Anyone who has read many of my updates on this site will certainly have noticed that there is very little trading going on. I don't swap and change the portfolio much at all and it did make me laugh when my broker sent me an email pointing out that if I did dozens of trades every month I would benefit from lower fees.
I checked the spreadsheet - I've done just 8 trades so far this year. And only 32 in 2024 and 46 in 2023.
I'm not a prolific trader, far from it.
In fact, check out the first position in the table at the top of this page: LM055. I haven't touched that one since the end of 2023 and it has steadily moved up in price the whole time. No shock falls, no huge jumps, it has quietly climbed in value over time and, barring any sudden disasters, will likely easily become the highest profit trade ever in this LISA Millionaire experiment.
Previously there was a trade which came close to making me a four figure profit - see LISAMillionaire.com Update Monday 27th June 2022 for more details but please don't dwell on my smugness about Bitcoin's fall in that post, it has sky-rocketed since I wrote that and serves me right.

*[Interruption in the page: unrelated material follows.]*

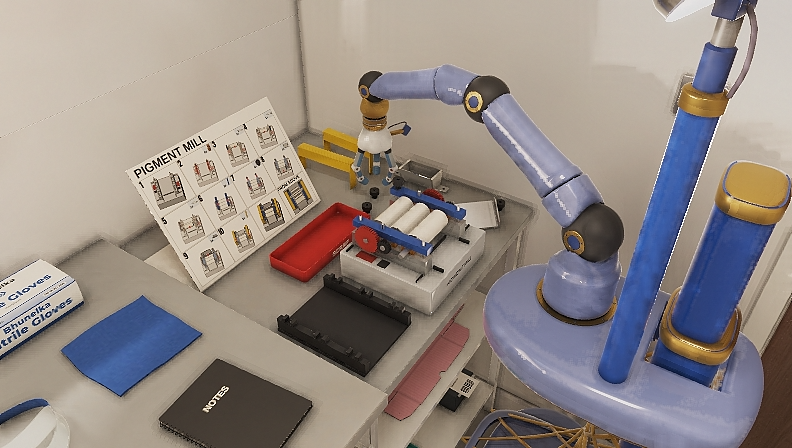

Much as it is looking really good in the above table, LM055 won't rise forever and sooner rather than later I will get the nod to close it off. It isn't too far from its 200 day SMA at the moment and only needs a little fall to give the signal to sell.
Usually I would just sell the lot and reinvest in something else; compound the profit and look to plough the proceeds into something that is making new 52 week highs, putting one unit in at first then adding more once/if it starts to show some decent growth - exactly the same as what I have been trying to do for the past 8 years.

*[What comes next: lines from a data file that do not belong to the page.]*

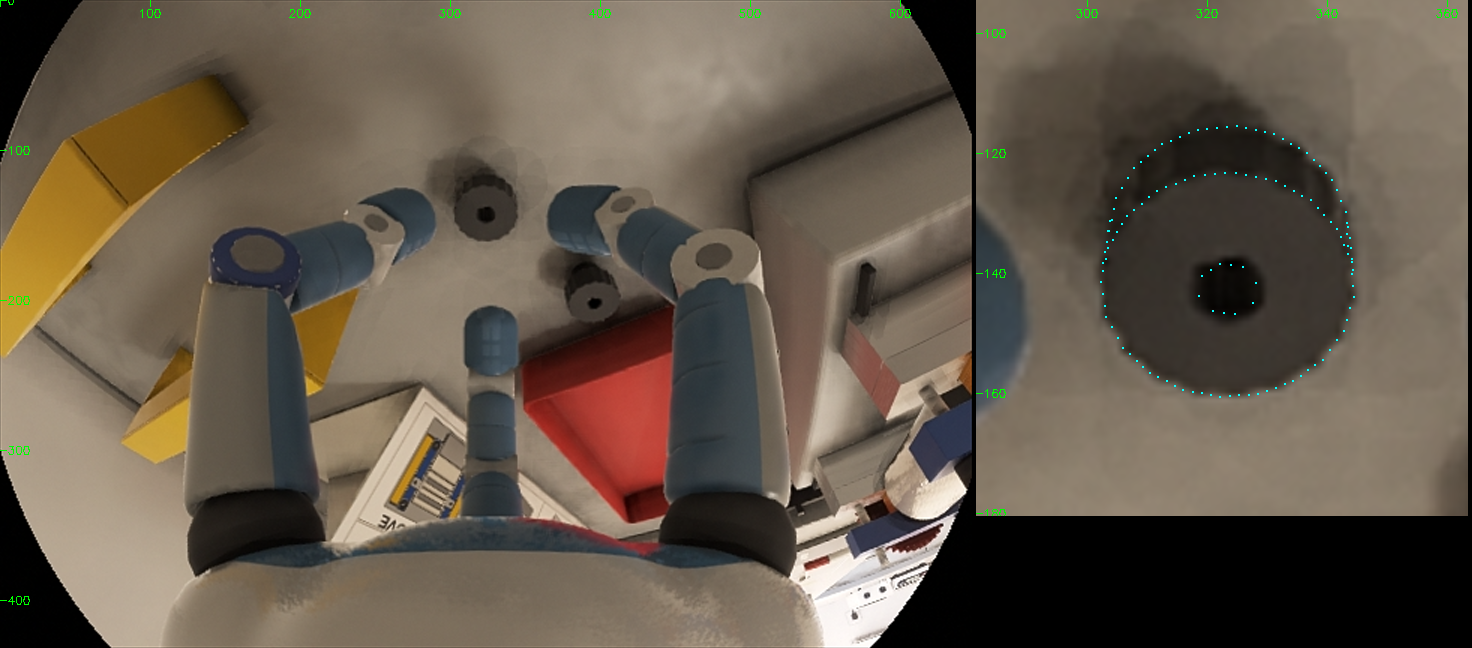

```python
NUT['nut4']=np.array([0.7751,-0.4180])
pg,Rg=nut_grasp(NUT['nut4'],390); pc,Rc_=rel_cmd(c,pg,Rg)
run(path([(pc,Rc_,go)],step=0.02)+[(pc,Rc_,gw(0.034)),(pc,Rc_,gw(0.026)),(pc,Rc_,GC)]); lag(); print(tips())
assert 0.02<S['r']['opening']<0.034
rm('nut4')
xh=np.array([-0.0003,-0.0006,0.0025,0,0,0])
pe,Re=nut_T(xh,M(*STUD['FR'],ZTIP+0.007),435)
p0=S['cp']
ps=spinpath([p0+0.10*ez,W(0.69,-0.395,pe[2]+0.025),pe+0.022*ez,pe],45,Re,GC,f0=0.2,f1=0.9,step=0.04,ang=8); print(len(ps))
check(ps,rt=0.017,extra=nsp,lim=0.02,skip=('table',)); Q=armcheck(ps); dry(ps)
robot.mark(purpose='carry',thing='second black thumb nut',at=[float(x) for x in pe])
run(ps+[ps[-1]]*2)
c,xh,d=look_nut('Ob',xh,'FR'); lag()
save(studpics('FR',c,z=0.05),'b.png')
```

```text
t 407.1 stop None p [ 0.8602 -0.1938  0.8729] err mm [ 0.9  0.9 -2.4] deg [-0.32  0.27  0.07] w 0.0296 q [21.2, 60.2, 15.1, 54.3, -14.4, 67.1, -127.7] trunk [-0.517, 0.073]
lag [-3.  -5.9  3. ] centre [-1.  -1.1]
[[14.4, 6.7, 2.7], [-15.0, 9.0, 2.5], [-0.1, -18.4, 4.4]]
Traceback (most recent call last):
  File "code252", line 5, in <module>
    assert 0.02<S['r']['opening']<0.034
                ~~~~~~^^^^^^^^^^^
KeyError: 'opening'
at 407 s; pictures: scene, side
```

But... I've been thinking about whether it might be worth doing something a little different with this one.
As I see it I have a couple of choices:
(a) Sell the lot, clean it all out, take the profit and move on to something else.
(b) Sell enough shares of LM055 to reclaim the initial investment amount (£3,850) but keep the remainder
As of last Friday these shares were worth £8,380. Therefore selling enough to refund me the initial cost would leave around £4,500 worth of shares that I have technically got for "free". I could keep these in the portfolio and they wouldn't have any detrimental effect on my percentage of profit because following the "refund" I haven't actually spent anything to acquire them.

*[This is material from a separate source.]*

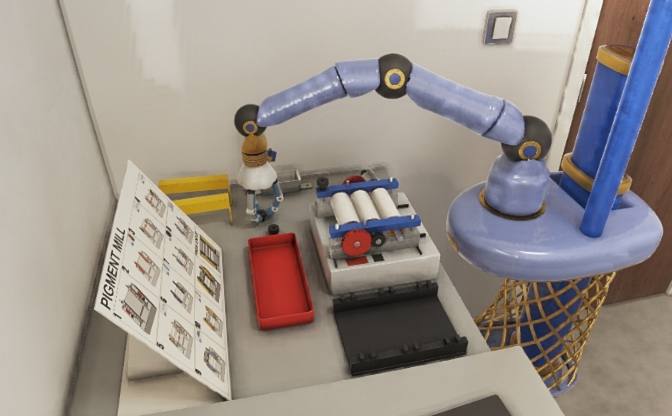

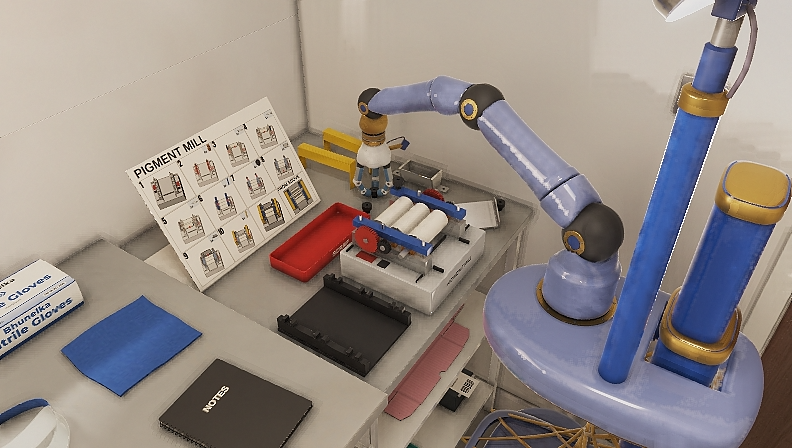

I would get the dividends paid to me twice a year and would also benefit from any further share price growth for years to come.
Alternatively the shares could drop drastically in value and in the back of my mind I would know that I could have cashed in and banked the profit in my portfolio, potentially putting it to better work elsewhere, instead of watching it disappear.
Doing a quick back-of-the-envelope calculation based on the dividends received over the past 12 months and the value of the shares earlier today, the shares I would still own after getting my initial investment back would earn around £85 per year in dividends.
Whilst that would likely rank as some of the easiest money I ever made, zero effort but consistent "passive income" potentially forever, it only amounts to less than 2% per year.
Yes the shares could continue to climb and make me a good return that way but there's no guarantee. And £4,500 is three units of investment in this fund. I could do a lot with that.
A business associate many years ago used to do something similar to this with technology shares. His method? Buy tech shares and then once they double sell enough to get your stake back. The only problem was that most of his shares didn't rise at all, let alone double. He ended up with a portfolio of shares worth a tiny percentage of what he paid for them. All he could do was check every so often and laugh at how ridiculous it all was.
Nah, when the time comes to liquidate LM055 I think I'll just take the money and run.